Cuando Dante se encuentra en la zona más baja del Purgatorio, donde las almas recién llegadas esperan a un ángel que las enviará al lugar que les corresponde, una voz que imaginamos tímida y amable se dirige a él, presentándose de la forma más humilde: “Io son la Pia”. El artículo que precede el nombre, uso todavía frecuente en el lenguaje familiar del centro y norte de Italia, revela que ha tenido verdadera amistad con Dante. El contraste entre la escena protagonizada por Francesca y ésta en que aparece Pia es tan fuerte como el que podemos imaginar entre el sonido de una gran orquesta y el de un clavicordio. Su mismo nombre, en contraposición con el de la víctima anterior, es muy breve, un solo monosílabo. Su historia, en que sintetiza su lugar de nacimiento y de muerte, así como el crimen de su marido, está contenida en tres versos, frente al largo relato de Francesca que recoge hasta los detalles más íntimos de su relación con Paolo. 

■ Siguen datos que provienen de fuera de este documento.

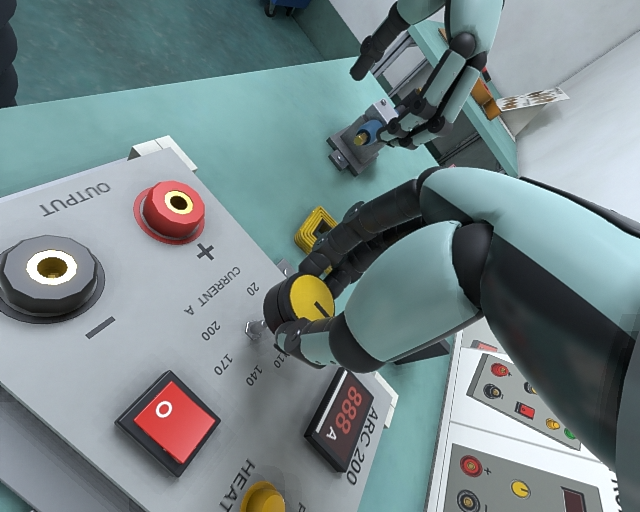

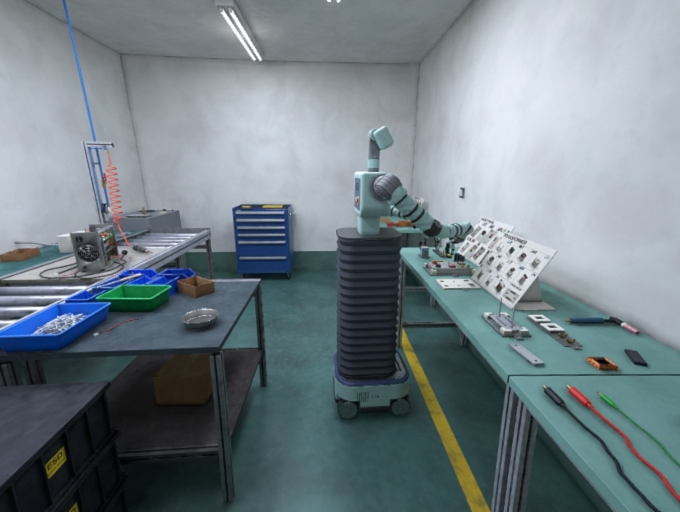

Por las crónicas de la época sabemos que se trata de Pia dei Tolomei, perteneciente a una antigua familia de Siena, esposa de Nello d’Inghiramo, señor poderoso de la Maremma. Sobre la forma en que el marido la hizo matar se recogen, en los documentos de la época, por lo menos dos versiones. En una se relata que lo hizo para poderse casar con Margherita Aldobrandeschi, que acababa de anular su tercer matrimonio. En otra que los celos le obsesionaban de tal manera que la mandó encerrar en una habitación de su castillo y, a pesar de saber que no podía salir de ese lugar, siguió convencido de su infidelidad hasta que un día ordenó a un criado que “cogiéndola por los pies la tirara por la ventana”. Pia cayó en un valle tan profundo que desapareció para siempre. Lo que se sabe con certeza es que poco después de su muerte, Nello se casó con Margherita.